You cannot disinherit your spouse in New York. Article 5, Part 1 allows her an elective share of your estate if you exclude or otherwise omit her from your will. If you try to disinherit your spouse or leave her a nominal amount, or if you marry but neglect to make a new will to include her, she can choose to take a certain percentage of your estate. If your will was written between August 31, 1930 and September 1, 1966, the percentage for a spouse is generally one-third of the estate’s value after taxes, debts and expenses. After September 1, 1966, this changes to one-third of the estate or $50,000, whichever is greater.

Effect of Divorce

If you neglect to redo your will after a divorce, New York law protects you. A final judgment of divorce or separation revokes all provisions or bequests to a divorced spouse if it is in effect when you die. If the spouse has abandoned you up until the time of your death, with or without a divorce judgment, New York also disqualifies the spouse from inheriting.
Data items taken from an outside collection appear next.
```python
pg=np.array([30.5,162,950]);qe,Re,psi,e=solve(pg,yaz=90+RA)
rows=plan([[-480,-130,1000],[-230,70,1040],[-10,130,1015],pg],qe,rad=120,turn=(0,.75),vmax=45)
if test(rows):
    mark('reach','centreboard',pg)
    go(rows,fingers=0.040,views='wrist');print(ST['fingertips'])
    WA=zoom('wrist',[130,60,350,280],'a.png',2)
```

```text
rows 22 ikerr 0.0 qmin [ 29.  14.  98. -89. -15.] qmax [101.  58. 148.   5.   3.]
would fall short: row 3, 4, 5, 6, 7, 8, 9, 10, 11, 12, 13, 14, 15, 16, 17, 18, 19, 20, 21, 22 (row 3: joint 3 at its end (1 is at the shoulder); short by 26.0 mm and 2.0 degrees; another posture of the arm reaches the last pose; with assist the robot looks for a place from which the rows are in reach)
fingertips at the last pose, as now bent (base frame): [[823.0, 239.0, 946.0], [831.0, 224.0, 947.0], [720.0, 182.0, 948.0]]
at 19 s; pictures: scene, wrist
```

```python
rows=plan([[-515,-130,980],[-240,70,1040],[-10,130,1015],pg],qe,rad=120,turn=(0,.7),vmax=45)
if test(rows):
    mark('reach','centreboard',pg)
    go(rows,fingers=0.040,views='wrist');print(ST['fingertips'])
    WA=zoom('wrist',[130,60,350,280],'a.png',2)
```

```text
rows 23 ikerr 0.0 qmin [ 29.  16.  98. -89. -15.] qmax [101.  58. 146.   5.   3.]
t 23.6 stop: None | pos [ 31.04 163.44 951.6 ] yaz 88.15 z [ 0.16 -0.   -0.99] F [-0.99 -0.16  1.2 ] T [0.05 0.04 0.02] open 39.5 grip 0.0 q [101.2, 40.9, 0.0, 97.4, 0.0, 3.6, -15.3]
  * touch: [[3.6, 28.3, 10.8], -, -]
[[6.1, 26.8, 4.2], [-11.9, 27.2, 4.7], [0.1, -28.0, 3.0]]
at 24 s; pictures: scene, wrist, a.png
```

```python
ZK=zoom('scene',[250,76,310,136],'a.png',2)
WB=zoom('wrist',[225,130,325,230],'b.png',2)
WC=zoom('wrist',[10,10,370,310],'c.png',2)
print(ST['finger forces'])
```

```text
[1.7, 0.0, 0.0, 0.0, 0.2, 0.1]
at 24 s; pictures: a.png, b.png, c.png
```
The only exception is if your will specifically overrides this, providing that your spouse should get his inheritance regardless of a divorce or other disqualifying factors.

Exemptions from Estate

New York law allows for certain property to pass directly to your immediate family and bypass probate. The list includes household possessions totaling up to $20,000, personal possessions such as photos, books and computer disks up to $2,500, farm equipment and family pets up to $20,000, and one automobile worth up to $25,000. There are also cash allowances for sustenance of spouses and minor children after funeral expenses are paid.

Revocation

You can revoke your will at any time in New York, either by making a new one that revokes the old one, making a written statement that you are revoking the old one and having that statement executed and witnessed just as your will was, or by burning, tearing up or otherwise destroying the will, provided you do it in front of two witnesses.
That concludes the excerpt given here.